To prove: \( \angle T = 90^\circ \).
Proof:
In a rhombus ABCD, all sides are equal: \( AB = BC = CD = DA \).
Given that \( RA = AB = BS \).
From these two facts, we have: \( RA = AD \) and \( BS = BC \).
Consider \( \triangle RAD \):
Since \( RA = AD \), \( \triangle RAD \) is an isosceles triangle.
Therefore, \( \angle RDA = \angle ARD \).
The exterior angle \( \angle DAB \) of \( \triangle RAD \) is equal to the sum of the two opposite interior angles.
\( \angle DAB = \angle RDA + \angle ARD = 2\angle RDA \).
So, \( \angle RDA = \frac{1}{2} \angle DAB \). (Let \( \angle DAB = 2\alpha \), then \( \angle RDA = \alpha \)).
Consider \( \triangle BSC \):
Since \( BS = BC \), \( \triangle BSC \) is an isosceles triangle.
Therefore, \( \angle BSC = \angle BCS \).
The exterior angle \( \angle ABC \) of \( \triangle BSC \) is equal to the sum of the two opposite interior angles.
\( \angle ABC = \angle BSC + \angle BCS = 2\angle BSC \).
So, \( \angle BSC = \frac{1}{2} \angle ABC \). (Let \( \angle ABC = 2\beta \), then \( \angle BSC = \beta \)).
In rhombus ABCD, adjacent angles are supplementary:
\( \angle DAB + \angle ABC = 180^\circ \).
Substituting \( 2\alpha \) and \( 2\beta \): \( 2\alpha + 2\beta = 180^\circ \).
Dividing by 2, we get: \( \alpha + \beta = 90^\circ \).
Now, consider \( \triangle RST \) (where R and S are points on the line RABS, and T is the intersection of RD and SC produced):
The angle \( \angle TRS \) is the same as \( \angle ARD \) from \( \triangle RAD \). So, \( \angle TRS = \alpha \).
The angle \( \angle TSR \) is the same as \( \angle BSC \) from \( \triangle BSC \). So, \( \angle TSR = \beta \).
The sum of angles in \( \triangle RST \) is 180 degrees:
\( \angle RTS + \angle TRS + \angle TSR = 180^\circ \).
\( \angle RTS + \alpha + \beta = 180^\circ \).
Substitute \( \alpha + \beta = 90^\circ \):
\( \angle RTS + 90^\circ = 180^\circ \).
\( \angle RTS = 180^\circ - 90^\circ = 90^\circ \).
Therefore, RD and SC when produced meet at right angles.

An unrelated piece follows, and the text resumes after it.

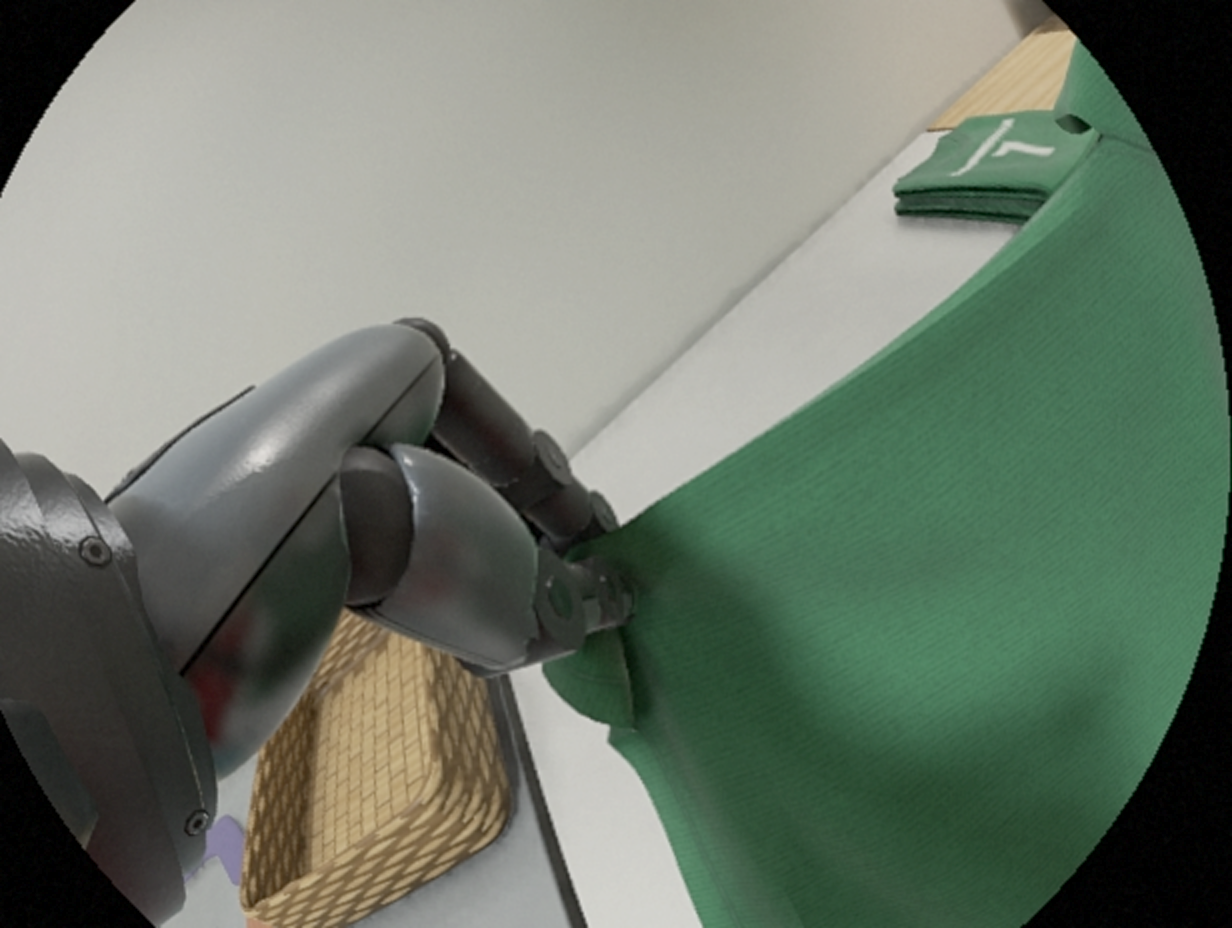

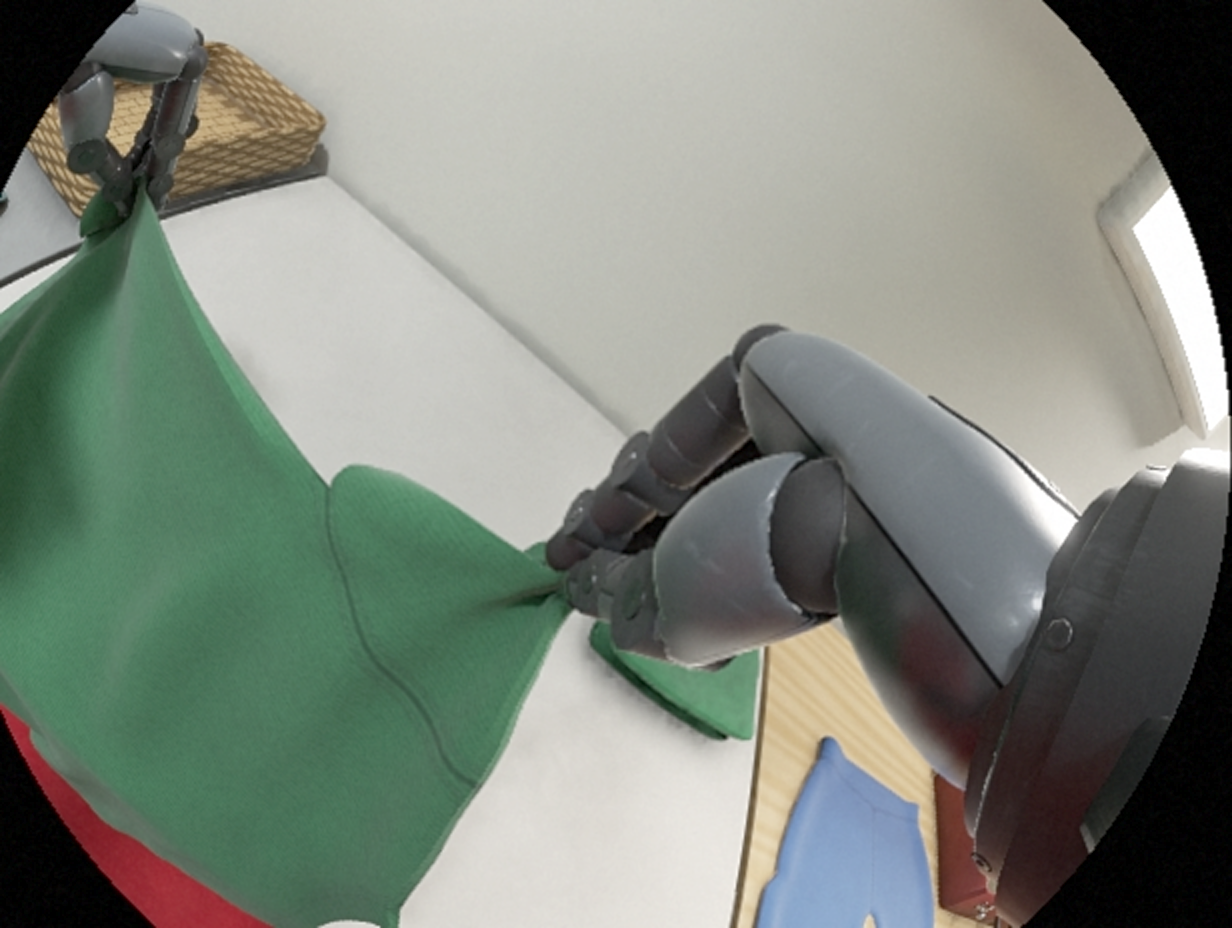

In simple words: Imagine a diamond shape (rhombus). If you extend its base line evenly on both sides, then draw lines from the top corners of the rhombus to the ends of this extended base, these two new lines will cross each other at a perfect right angle. This happens because the angles created at the base add up to 90 degrees.

🎯 Exam Tip: This question involves using properties of rhombuses (equal sides, supplementary adjacent angles) and isosceles triangles (equal base angles). The key is to relate the interior and exterior angles correctly to find the sum of angles in the final triangle.